Knob and tube is one of the safest wiring methods ever devised, problem being its old, old old. Think of the high voltage over your heads on the poles, its all pretty much knob and tube.

That being said, that old wiring should come out, and romex incorporating a ground should be installed.
 
stephenmoore said:
ihookem said:
Yes, Stephenmoore, I have 4" of closed cell foam in the walls. I have the rim joists sprayed in the basement also. That really helps alot. In the attic between the 8" energy saver trusses I have it foamed shut except for the vents. between the trusses. I also have 20" of cellulose in the attic. I do not have an air exchanger in the house yet. I might have to get one though. I do have outside air intake going to the cold air duct in the basement and don't think it's enough. My windows get moister on them real fast and front door is starting to stick. I have been running the bathroom fans every day for a while and that helps. Later, ihookem.
Yeah, I hear you, foam is the way to go. I would definitely add an air exchanger to the equation, it will really help with the moisture in the winter. My house is 50 years old and I foamed it all and the air exchanger pulls a lot of moisture out and keeps fresh air coming in which is nice, I notice my allergies seem better too. Good luck.

If you have moisture problems in a well insulated house your HVAC is over-sized not running and taking moisture out of the air.
If you have 2 units run one at a different setting so it will do most of the work and run longer.
you will not need an air exchanger unless your house is very small, even a foam house will leak air from windows and doors, fart fans, walking in and out.

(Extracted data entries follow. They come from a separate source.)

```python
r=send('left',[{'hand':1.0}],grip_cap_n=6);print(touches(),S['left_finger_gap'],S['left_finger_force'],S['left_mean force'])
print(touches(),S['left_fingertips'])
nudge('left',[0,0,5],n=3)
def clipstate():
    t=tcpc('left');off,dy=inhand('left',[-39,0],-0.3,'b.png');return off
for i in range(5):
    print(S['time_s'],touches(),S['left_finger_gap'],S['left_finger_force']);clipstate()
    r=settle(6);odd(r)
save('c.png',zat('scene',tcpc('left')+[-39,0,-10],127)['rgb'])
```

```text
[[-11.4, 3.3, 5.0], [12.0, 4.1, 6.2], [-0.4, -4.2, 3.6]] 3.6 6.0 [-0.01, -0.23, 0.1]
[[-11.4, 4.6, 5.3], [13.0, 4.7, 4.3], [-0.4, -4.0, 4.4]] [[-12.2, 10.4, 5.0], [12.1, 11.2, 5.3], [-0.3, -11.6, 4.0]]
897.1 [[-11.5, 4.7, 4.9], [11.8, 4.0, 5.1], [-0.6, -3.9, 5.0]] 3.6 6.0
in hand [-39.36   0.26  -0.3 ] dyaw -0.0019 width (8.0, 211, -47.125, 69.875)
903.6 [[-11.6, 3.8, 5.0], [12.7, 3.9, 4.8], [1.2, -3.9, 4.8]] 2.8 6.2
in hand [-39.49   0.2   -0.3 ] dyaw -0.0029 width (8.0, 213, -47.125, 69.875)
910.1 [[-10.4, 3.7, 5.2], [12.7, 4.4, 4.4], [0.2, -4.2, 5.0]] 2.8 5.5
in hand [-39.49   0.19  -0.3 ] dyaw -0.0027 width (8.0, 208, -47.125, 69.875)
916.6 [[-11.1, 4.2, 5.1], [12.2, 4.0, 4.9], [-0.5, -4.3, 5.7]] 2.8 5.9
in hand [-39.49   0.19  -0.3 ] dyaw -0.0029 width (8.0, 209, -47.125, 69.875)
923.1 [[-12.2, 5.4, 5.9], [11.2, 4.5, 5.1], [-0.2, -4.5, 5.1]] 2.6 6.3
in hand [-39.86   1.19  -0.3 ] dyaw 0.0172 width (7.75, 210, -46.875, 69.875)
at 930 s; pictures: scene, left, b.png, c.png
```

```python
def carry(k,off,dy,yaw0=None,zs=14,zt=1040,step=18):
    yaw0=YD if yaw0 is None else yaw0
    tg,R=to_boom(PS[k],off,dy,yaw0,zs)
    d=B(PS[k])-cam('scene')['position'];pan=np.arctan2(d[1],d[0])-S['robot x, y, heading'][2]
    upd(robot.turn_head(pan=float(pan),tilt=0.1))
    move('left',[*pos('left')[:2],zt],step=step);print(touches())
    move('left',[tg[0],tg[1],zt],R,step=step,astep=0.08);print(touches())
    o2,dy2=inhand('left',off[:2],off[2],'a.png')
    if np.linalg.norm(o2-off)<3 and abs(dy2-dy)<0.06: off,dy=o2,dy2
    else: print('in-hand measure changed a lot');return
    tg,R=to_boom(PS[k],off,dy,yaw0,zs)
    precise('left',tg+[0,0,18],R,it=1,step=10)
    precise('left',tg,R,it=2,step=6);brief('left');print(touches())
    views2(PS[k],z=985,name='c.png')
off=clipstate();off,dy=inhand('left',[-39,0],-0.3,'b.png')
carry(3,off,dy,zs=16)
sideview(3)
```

Cellulose spray will out preform fiberglass in every application, batts are like using a blanket with holes in it LOL
 
What do you mean by running two units ? Fans or HRV's ? I don't think I've ever heard of a house with two HRV's. What do you mean by a small house, 1200 sq.feet ?
 
I lose a lot of heat to my non-insulated drop down attic stairs. I live in a split with no garage, so I need to be able to access the attic for storage.

I had been thinking about the attic tent as a solution...has anyone tried this? Is there a cheaper way to insulate/seal the stairs while still being able to access the attic all winter?
 
Highbeam said:
The blown in will be done in a half hour where rolling out and cutting the rolls is extremely labor intensive in comparison. Consider the edges of the attic near the eaves. There is a taper in that area and you can either stop short with the rolls or cut each one like a wedge. Ugh.

Crazy to think that the blown in insulation will somehow migrate to the living space. Don't you guys have ceilings?